7

Edit: What I really need to know WHICH ssh key from authorized_keys has been used to identify the currently logged on user.

According to "man sshd":

Protocol 2 public key consist of options, keytype, base64-encoded key, comment.

I see that when I use ssh-keygen, the comment is usually the local identity of the user. Is there any way to access this value when I'm on the remote computer ? (Kind of like the SSH_CLIENT shell variable)

(Assuming I enforce the comment to be a remote identity of some sort, I would like to log this from a shell-script! This is on ubuntu)

1
  • I wonder if, after almost 4 years, you managed to find a solution for this problem. I am looking for something quite close to this: to identify user/email even when people did a connection as ROOT. I would even go so far to trust them if they would provide this information as an ENV variable that would be passed from the ssh client machine to the current server.
    – sorin
    May 4, 2014 at 13:33

6 Answers 6

3

I personally would not recommend this solution, but am posting this for the sake of discussion.

If you're willing to:

  1. Change the Logging level of SSHd
  2. Give your script access to /var/log/secure (or equivalent log file)

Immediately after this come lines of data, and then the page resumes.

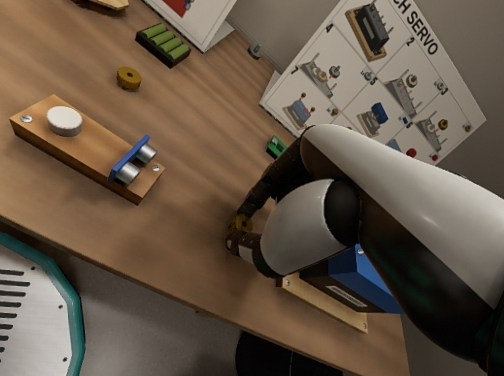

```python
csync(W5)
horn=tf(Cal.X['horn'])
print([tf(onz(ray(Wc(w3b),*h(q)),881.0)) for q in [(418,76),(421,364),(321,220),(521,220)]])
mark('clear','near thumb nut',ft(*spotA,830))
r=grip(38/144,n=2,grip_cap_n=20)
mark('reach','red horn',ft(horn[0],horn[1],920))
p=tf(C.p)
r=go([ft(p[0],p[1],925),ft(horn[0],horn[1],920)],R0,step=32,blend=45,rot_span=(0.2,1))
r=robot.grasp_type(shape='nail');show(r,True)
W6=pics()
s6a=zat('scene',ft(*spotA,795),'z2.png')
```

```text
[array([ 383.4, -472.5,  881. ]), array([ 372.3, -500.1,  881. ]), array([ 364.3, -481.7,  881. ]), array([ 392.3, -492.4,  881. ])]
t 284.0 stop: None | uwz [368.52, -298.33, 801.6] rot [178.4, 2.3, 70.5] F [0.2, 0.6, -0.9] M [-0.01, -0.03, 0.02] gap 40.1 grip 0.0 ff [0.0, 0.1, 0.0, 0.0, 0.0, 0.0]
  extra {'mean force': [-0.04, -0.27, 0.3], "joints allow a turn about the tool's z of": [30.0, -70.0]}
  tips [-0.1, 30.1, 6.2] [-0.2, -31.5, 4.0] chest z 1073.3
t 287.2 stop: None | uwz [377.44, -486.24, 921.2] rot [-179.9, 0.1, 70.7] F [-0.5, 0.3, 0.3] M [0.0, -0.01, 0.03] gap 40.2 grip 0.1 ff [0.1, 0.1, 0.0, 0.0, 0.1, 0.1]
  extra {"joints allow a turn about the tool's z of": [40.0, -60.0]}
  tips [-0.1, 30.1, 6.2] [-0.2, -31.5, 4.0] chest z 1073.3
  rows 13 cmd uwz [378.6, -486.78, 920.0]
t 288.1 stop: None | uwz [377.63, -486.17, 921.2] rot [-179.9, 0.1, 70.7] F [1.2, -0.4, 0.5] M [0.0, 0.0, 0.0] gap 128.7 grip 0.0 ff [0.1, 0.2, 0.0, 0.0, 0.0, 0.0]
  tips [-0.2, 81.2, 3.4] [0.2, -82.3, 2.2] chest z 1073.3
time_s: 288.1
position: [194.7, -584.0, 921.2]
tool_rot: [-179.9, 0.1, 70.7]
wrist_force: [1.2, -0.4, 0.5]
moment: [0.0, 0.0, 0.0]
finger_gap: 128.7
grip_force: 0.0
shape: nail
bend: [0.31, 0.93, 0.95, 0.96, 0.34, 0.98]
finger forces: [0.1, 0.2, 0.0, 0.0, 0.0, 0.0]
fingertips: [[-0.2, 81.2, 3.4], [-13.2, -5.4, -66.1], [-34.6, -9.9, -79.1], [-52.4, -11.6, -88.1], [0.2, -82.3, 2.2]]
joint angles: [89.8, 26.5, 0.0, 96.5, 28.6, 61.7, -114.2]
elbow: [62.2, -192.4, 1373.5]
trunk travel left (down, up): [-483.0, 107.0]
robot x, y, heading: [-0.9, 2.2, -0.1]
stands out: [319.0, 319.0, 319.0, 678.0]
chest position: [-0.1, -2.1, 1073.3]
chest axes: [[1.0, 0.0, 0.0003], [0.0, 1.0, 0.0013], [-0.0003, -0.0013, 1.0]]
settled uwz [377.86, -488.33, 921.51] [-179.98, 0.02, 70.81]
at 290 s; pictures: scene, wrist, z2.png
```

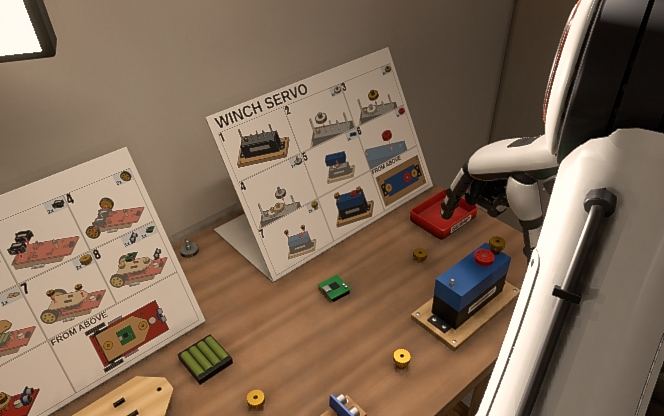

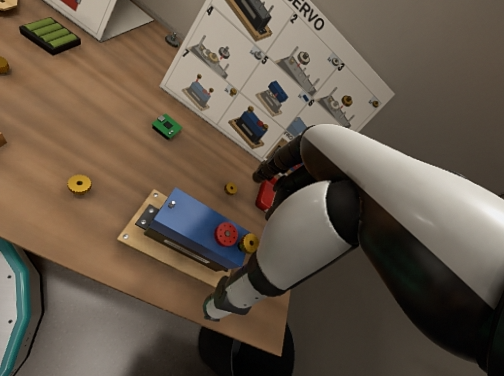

You can set "LogLevel DEBUG" in sshd_config to get the following entries each time an ssh key is used successfully for authentication:

Aug 13 11:51:13 myhost sshd[20195]: debug1: matching key found: file /home/myuser/.ssh/authorized_keys, line 3
Aug 13 11:51:13 myhost sshd[20195]: Found matching DSA key: 00:aa:bb:cc:dd:ee:00:c0:0b:fa:ce:00:00:ab:cd:ef

Writing a script to parse the logs and retrieve the relevant information would be trivial. You could probably grep for "sshd[$PPID]" to reduce the lines the script has to munge.

Do note that changing the loglevel to DEBUG will increase the size of your logs considerable and may violate the privacy of users. From "man sshd_config":

Logging with a DEBUG level violates the privacy of users and is not recommended.

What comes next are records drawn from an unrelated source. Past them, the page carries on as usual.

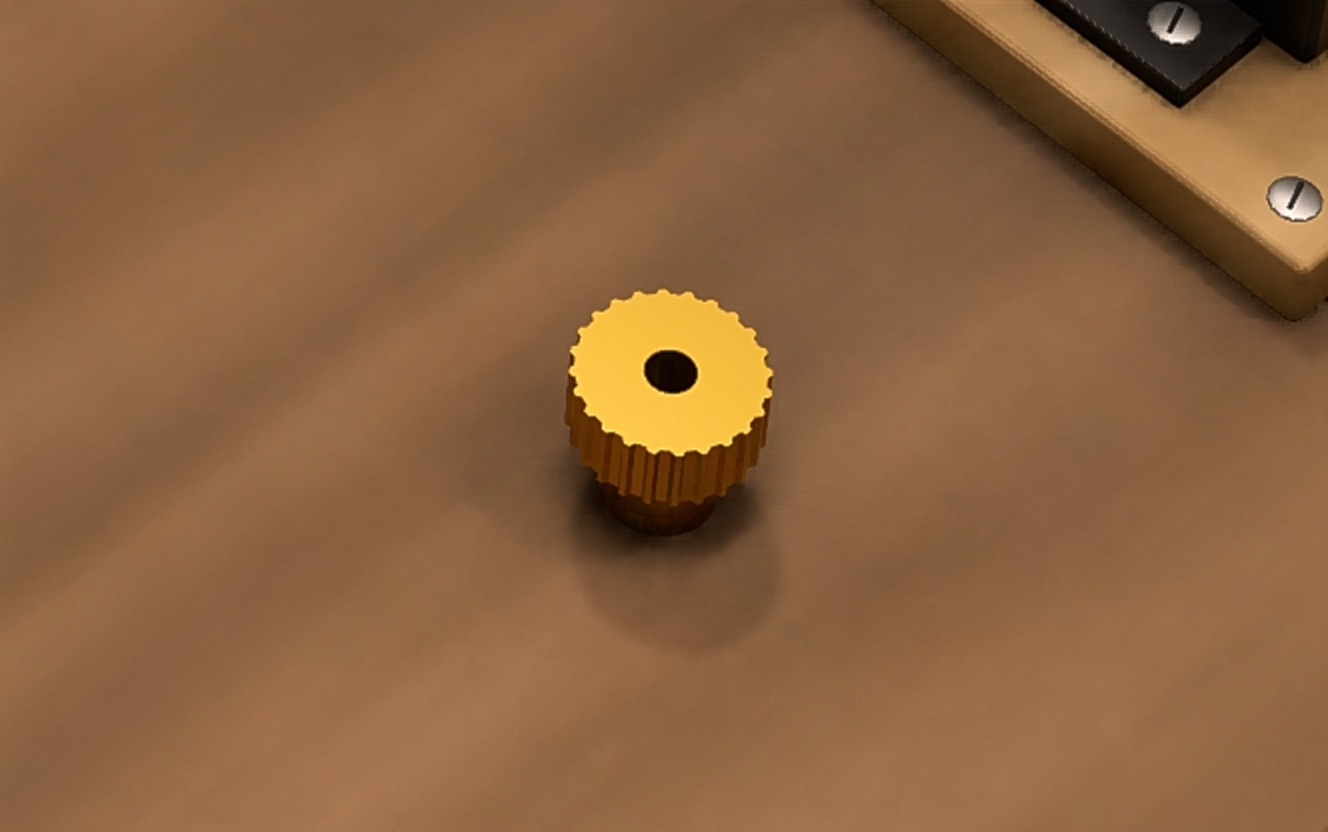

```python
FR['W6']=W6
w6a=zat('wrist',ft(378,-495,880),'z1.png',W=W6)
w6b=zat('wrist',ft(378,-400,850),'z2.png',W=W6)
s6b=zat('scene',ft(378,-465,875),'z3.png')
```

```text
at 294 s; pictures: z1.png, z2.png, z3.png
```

I'm sure there are various steps one can take to make this solution a little less ghastly (e.g. logging sshd DEBUG info to a different file and controlling access to that file and the script) but at the end if the day it will still make you cringe.

2
  • 1
    According to "man sshd" I should be able to add a "command" to the options field of each ssh key and this command would be executed when the key is used for authentication. I suppose I could use this to hack something together. I was hoping for a less spooky solution
    – krosenvold
    Aug 13, 2009 at 20:24
  • 1
    I suppose the environment option is even simpler
    – krosenvold
    Aug 13, 2009 at 20:25
3

It's for convenience, from the ssh-keygen man page on Debian:

For RSA1 keys, there is also a comment field in the key file that is only for convenience to the user to help identify the key. The comment can tell what the key is for, or whatever is useful. The comment is initialized to “user@host” when the key is created, but can be changed using the -c option.

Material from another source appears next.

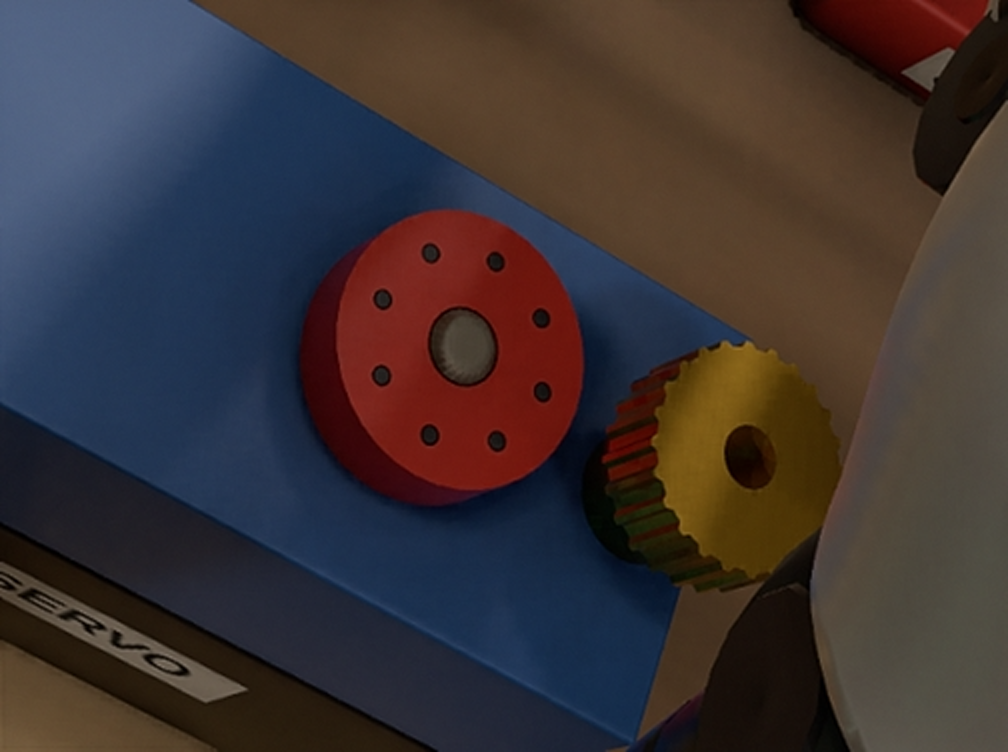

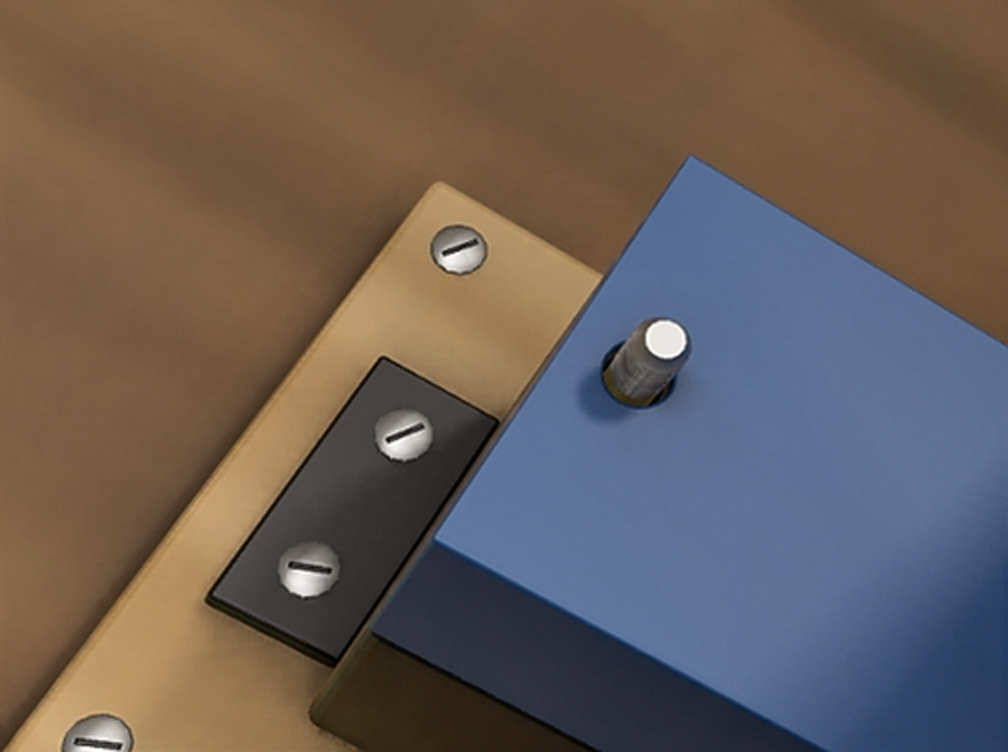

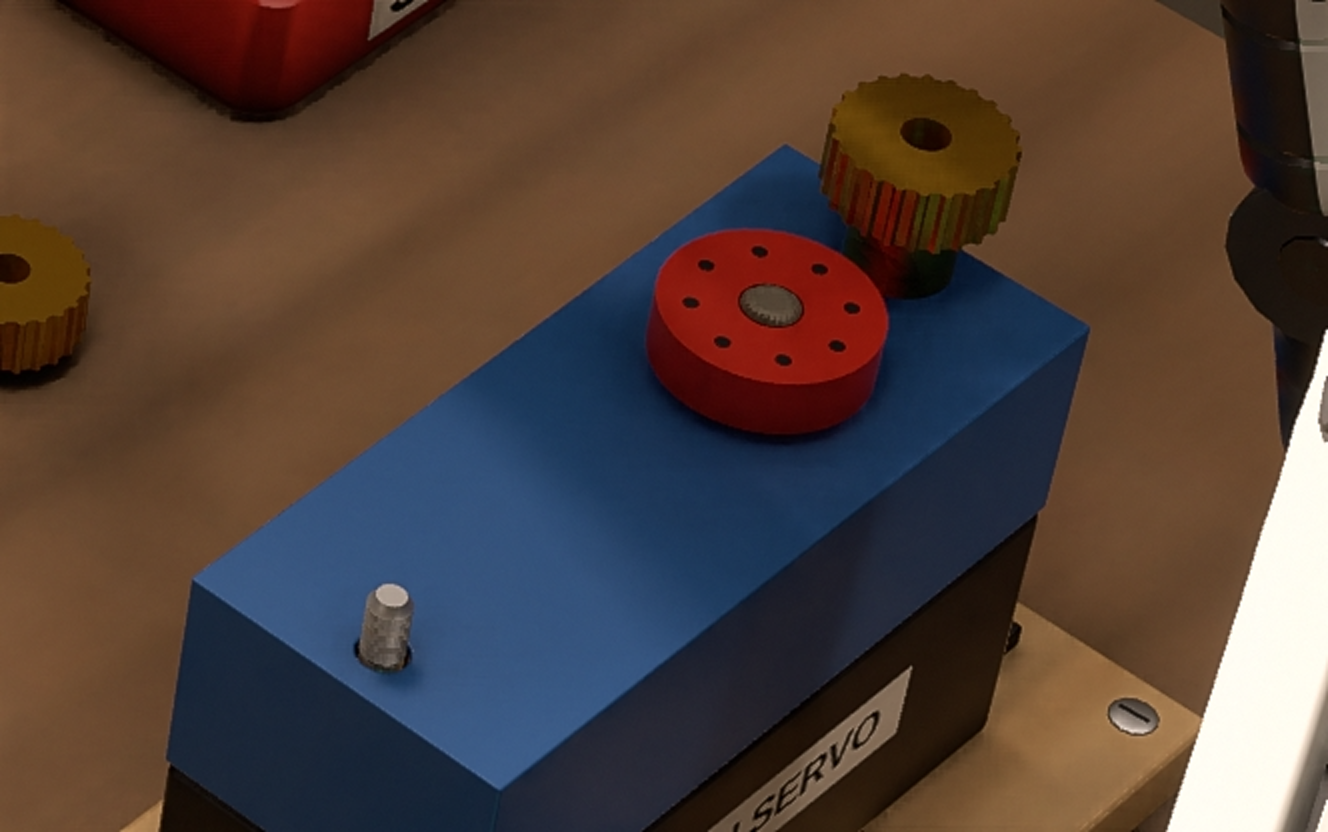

I think the nearest you're going to get for determining which key was used to log in is with ssh-add, with -L, from the man page:

-L Lists public key parameters of all identities currently represented by the agent.

You can increase the logging level of the ssh daemon to DEBUG1:

LogLevel DEBUG1

And the log will show the RSA fingerprint of the SSH key used to log in:

Aug 13 08:52:56 ubuntu_test sshd[17115]: debug1: matching key found: file /home/username/.ssh/authorized_keys, line 1
Aug 13 08:52:56 ubuntu_test sshd[17115]: Found matching RSA key: xx:xx:xx:xx:xx:xx:xx:xx:xx:xx:xx:xx:xx:xx:xx:xx

You can get the fingerprint of a key with ssh-keygen:

-l Show fingerprint of specified public key file. Private RSA1 keys are also supported. For RSA and DSA keys ssh-keygen tries to find the matching public key file and prints its fingerprint. If combined with -v, an ASCII art representation of the key is supplied with the fingerprint.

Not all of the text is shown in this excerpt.